Proper reservoir surveillance and management are critical for all oilfield operations, but especially so for secondary and tertiary recovery processes. In older waterfloods developed several decades ago, one might be fortunate to have a single pressure falloff (PFO) test recorded per injection well, with multiple PFOs for any single injector being a rare occurrence. However, an increased focus on reservoir management has driven a growing appreciation of the value of time-lapse pressure transient analyses (PTA) to monitor various aspects of reservoir performance. Time-lapse interpretations often show changes as operations mature, and the new data helps to guide and reduce uncertainties inherent in earlier interpretations, maximizing the value of the data gathering and surveillance program.
The reservoir management programs for viscous oil waterfloods in India’s Barmer Basin include timelapse injection profiles and PFOs as key elements to help monitor flood front progression. However, the multiphase flow of fluids of different viscosities poses an interesting challenge for conventional PTA. For waterfloods with favorable mobility ratio (M), PFOs may look like a classic radial composite model, with a lower-mobility near-injector region exhibiting water properties and a higher-mobility outer region with oil properties. However, things change quite dramatically for unfavorable (end-point) mobility ratios as in the Barmer Basin waterfloods, where 10<M<300 or more. With unfavorable mobility ratios, a surprisingly large volume of injected water (and time) is required for even the near-injector wellbore region to approach "residual" oil saturation, and there is significant multiphase flow throughout the reservoir for the entire waterflood life.

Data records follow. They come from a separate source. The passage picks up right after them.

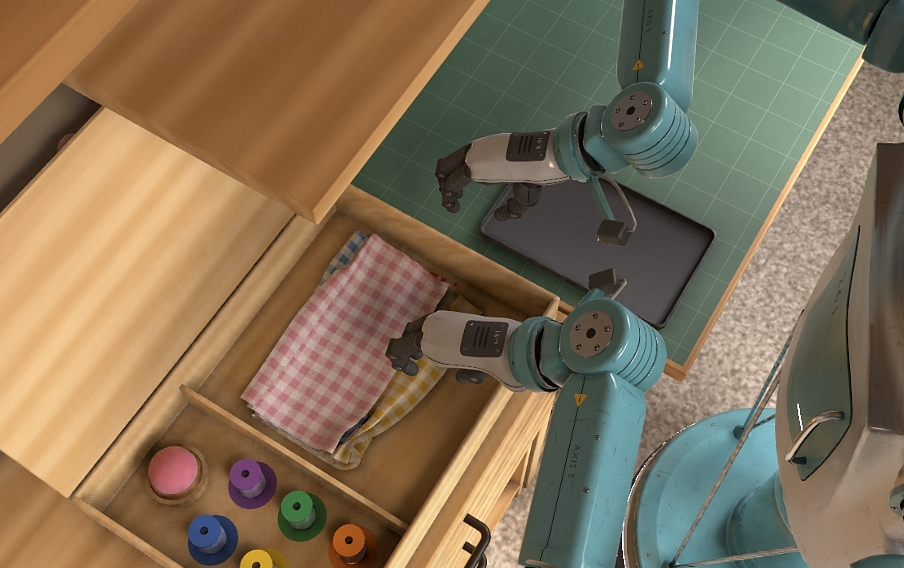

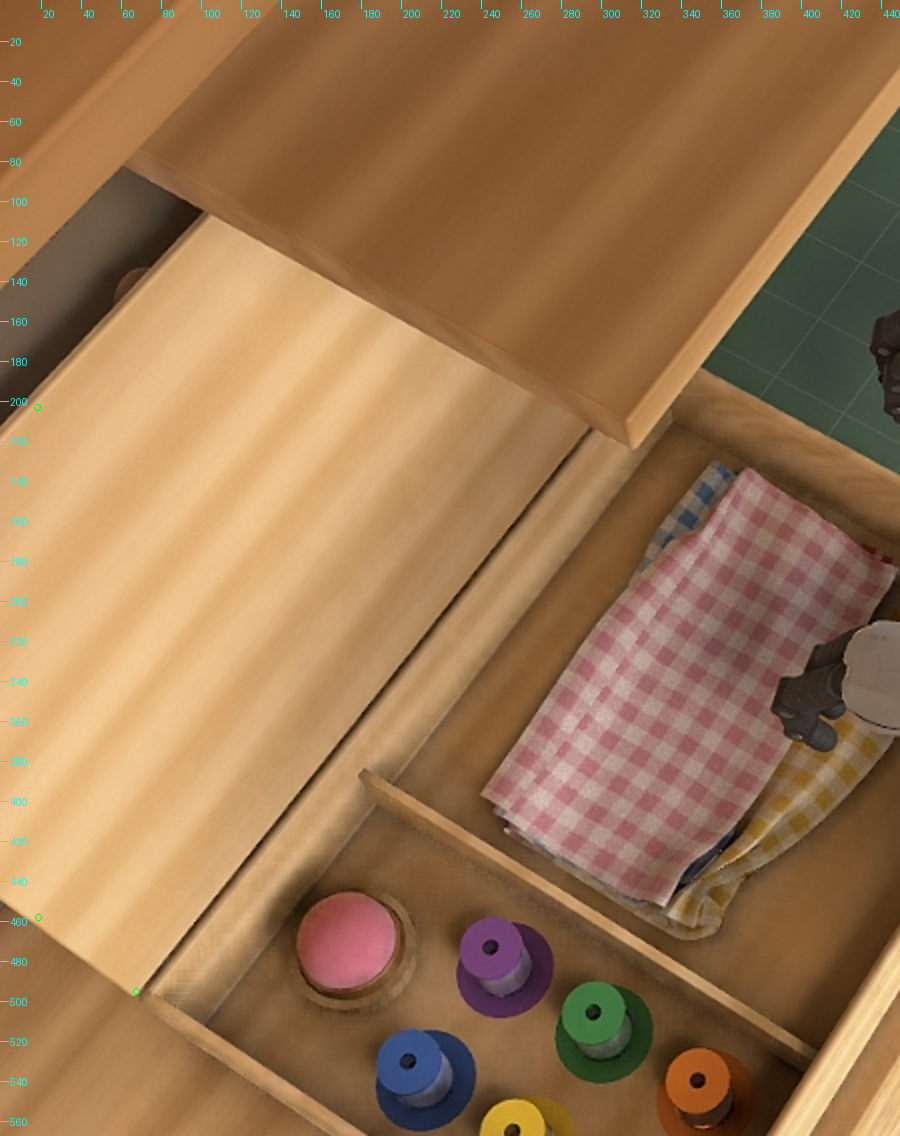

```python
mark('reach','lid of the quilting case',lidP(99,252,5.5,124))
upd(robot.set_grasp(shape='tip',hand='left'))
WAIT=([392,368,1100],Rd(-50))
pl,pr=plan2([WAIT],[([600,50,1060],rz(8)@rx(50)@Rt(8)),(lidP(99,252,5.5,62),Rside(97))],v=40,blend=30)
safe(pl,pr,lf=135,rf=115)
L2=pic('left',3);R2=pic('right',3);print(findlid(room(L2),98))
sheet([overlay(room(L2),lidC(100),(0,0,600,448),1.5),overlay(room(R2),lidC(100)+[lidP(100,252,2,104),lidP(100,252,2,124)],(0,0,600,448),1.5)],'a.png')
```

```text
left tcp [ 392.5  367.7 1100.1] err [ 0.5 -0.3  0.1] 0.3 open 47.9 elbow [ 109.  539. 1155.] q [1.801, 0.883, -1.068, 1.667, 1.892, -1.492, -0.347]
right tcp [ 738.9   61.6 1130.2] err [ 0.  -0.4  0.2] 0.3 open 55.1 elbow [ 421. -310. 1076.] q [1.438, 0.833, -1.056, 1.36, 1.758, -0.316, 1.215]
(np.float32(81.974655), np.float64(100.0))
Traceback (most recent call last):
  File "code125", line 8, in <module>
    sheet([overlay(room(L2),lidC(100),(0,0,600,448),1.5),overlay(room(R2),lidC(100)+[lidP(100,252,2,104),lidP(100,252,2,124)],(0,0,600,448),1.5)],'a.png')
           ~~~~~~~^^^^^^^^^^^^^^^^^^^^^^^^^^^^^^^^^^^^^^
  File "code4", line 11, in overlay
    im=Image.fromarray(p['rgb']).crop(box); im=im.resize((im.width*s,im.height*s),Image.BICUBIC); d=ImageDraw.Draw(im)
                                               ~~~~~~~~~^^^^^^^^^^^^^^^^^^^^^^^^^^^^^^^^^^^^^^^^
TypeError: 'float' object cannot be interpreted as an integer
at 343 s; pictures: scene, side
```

A PFO from an unfavorable mobility ratio flood is more complex, no longer resembling a radial composite model, but one with a smooth "transition zone" of varying fluid saturations and mobilities extending all the way from injector to producer. Accurate PTA must account for this saturation profile via the use of actual fluid viscosities and relative permeability (relative mobility) curves. Simple PTA assuming a single effective permeability and a single fluid viscosity (either water, oil or some "average" viscosity) will produce misleading results.
With unfavorable mobility ratios, numerical PTA is required to provide reasonable estimates of reservoir properties and information on flood front progression from an injection well. Similar issues apply to PTA for mature high-watercut production wells. At a minimum, numerical analyses should be used to provide an appropriate anchor for simple PTA which uses oil and/or water viscosities.